Arcadia’s Restructuring Turns Spotlight on CVA Reform

June 12, 2019



Last year was widely dubbed ‘the year of the CVA’, thanks to the bulk of UK restructuring activity taking place in retail and casual dining and the resultant widespread use of Company Voluntary Arrangements (CVAs) to scale back rents.

The CVA is a statutory insolvency procedure that sees a distressed company and its unsecured creditors agree the adjustment of the company’s debts, with management staying in control of the business while an insolvency practitioner makes sure the terms of the CVA are met. It binds all those entitled to receive notice if approved by 75% (by value) of the unsecured creditors, and provided no more than 50% (by value) of the creditors who vote against it are unconnected with the company.

With so much restructuring taking place on the high street in recent years, CVAs have allowed retailers to push landlords to cut rents and leases in a bid to avoid a value-destructive administration. In practice, landlords have often received little in return for these reductions, with debtors typically negotiating with a disparate group of owners who may not be well-funded or organised in the way that bondholders or other types of creditors organise in the event of a restructuring. Even after approval of a CVA many companies later fall into administration despite a CVA process, including Woolworths, BHS and House of Fraser.

To add insult to injury, while landlords have frequently taken significant haircuts, other stakeholders have been left whole.  If they work,  CVAs  can create significant equity value for shareholders. In a loan or bond restructuring the creditors taking a haircut would insist on sharing in this equity upside.

Further evidence of the willingness  of institutional landlord to organise and pushback on the use of CVAs on UK high streets came when Sir Philip Green’s Arcadia retail empire was forced to adjourn its creditor meeting at the start of this month.  After this highly unusual step, it is understood the company negotiated with landlords including Aviva, M&G, Intu, British Land and Hammerson, not all of whom are willing to accept up to 50 store closures and the scaling back of rents in another 194. Following a tense vote at the second meeting of creditors the CVA was finally approved.

Arcadia, which owns brands including Top Shop, Dorothy Perkins and Wallis, is understood to have offered to have taken the unusual step of funding a restructuring adviser for its more than 100 landlords – a technique more common with bondholders in restructurings – in a bid to speed up the process.

At a time when the CVA has become the insolvency tool of choice, the Arcadia restructuring could yet represent a line in the sand that leads to reforms of the process. One issue with CVAs is that there is no requirement to organise creditors into classes, which has led to claims of a lack of transparency and unfair discrimination between different creditors. Landlord groups, which often include a wide array of property owners with disparate deals, interests and intentions, cannot normally get organised with the power to block a CVA.

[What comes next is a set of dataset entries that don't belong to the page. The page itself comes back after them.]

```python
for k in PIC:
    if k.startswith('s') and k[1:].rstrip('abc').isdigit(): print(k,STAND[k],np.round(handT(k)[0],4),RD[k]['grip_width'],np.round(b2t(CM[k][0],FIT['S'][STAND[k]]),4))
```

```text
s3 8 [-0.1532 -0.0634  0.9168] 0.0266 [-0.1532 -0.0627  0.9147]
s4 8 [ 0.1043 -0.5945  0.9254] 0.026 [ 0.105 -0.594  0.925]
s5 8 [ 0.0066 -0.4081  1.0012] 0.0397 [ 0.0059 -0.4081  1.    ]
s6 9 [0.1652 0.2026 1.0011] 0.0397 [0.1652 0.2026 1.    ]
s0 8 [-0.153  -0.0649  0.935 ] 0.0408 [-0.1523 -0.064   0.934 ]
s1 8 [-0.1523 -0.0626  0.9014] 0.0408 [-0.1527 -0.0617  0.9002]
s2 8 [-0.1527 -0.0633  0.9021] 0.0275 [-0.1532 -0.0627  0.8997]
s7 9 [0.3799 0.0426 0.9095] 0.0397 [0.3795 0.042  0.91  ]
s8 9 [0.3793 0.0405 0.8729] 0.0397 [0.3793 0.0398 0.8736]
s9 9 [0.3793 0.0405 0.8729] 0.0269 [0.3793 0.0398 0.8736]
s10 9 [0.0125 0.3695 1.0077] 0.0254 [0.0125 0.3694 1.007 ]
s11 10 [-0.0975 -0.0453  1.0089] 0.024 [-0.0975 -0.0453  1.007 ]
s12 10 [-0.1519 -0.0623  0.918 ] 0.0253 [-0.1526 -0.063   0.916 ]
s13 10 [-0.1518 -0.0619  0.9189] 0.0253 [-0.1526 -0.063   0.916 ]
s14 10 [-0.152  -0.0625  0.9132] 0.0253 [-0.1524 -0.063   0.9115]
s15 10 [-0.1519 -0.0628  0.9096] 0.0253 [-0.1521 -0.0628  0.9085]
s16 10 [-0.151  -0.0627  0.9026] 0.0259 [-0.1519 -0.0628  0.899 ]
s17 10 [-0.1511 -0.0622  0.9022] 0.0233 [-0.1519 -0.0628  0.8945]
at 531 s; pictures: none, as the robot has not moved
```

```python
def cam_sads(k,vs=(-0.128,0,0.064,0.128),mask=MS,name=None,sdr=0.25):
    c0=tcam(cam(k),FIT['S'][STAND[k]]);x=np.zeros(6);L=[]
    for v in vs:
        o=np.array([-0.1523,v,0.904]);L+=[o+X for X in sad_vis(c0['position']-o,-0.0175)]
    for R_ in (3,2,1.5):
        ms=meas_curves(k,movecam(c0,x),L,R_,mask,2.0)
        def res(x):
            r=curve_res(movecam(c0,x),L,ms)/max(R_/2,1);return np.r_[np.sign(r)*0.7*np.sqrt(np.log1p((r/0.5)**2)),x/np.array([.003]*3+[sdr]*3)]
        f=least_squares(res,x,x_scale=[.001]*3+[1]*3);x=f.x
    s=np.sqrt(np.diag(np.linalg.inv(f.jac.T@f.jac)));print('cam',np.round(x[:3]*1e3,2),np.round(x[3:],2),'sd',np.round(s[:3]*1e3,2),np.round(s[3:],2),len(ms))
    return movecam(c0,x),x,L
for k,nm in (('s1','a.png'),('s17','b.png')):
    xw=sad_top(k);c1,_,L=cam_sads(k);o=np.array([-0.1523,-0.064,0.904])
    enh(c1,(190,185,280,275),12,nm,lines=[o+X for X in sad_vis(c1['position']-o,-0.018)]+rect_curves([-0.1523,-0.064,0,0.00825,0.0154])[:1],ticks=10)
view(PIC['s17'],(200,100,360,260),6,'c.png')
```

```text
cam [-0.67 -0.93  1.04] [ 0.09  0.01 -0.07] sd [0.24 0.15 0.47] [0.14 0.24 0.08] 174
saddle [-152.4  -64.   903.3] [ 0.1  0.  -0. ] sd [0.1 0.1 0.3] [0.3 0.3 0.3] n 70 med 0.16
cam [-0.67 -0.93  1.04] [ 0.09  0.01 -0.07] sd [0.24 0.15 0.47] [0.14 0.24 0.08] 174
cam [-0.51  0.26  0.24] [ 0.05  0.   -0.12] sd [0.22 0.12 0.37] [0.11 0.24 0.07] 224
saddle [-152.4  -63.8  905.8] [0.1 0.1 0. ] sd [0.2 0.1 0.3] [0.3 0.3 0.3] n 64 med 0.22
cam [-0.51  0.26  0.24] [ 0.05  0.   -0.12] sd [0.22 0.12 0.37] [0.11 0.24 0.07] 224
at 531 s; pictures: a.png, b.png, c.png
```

In Arcadia’s case due to its multi-company structure and extensive use of intercompany debt from connected parties, the negotiating power of the landlords has been given a boost as the voting thresholds need to be met on a subsidiary-by-subsidiary basis.

The push back by landlords to the CVA may add weight to calls for reform coming from both the property industry and the insolvency and restructuring profession, seeking more regulation to ensure CVAs are used appropriately and with better oversight.

An overhaul of the UK corporate insolvency regime was promised last year, to create a purpose-built restructuring tool similar to Chapter 11 in the US, but little progress has so far been made given the distraction of Brexit. CVAs were designed to deal with unsecured creditors generally, and have proved very useful in many circumstances, but the fact that they have been used to deal with one particular class of creditors in recent years perhaps suggests reform is now overdue.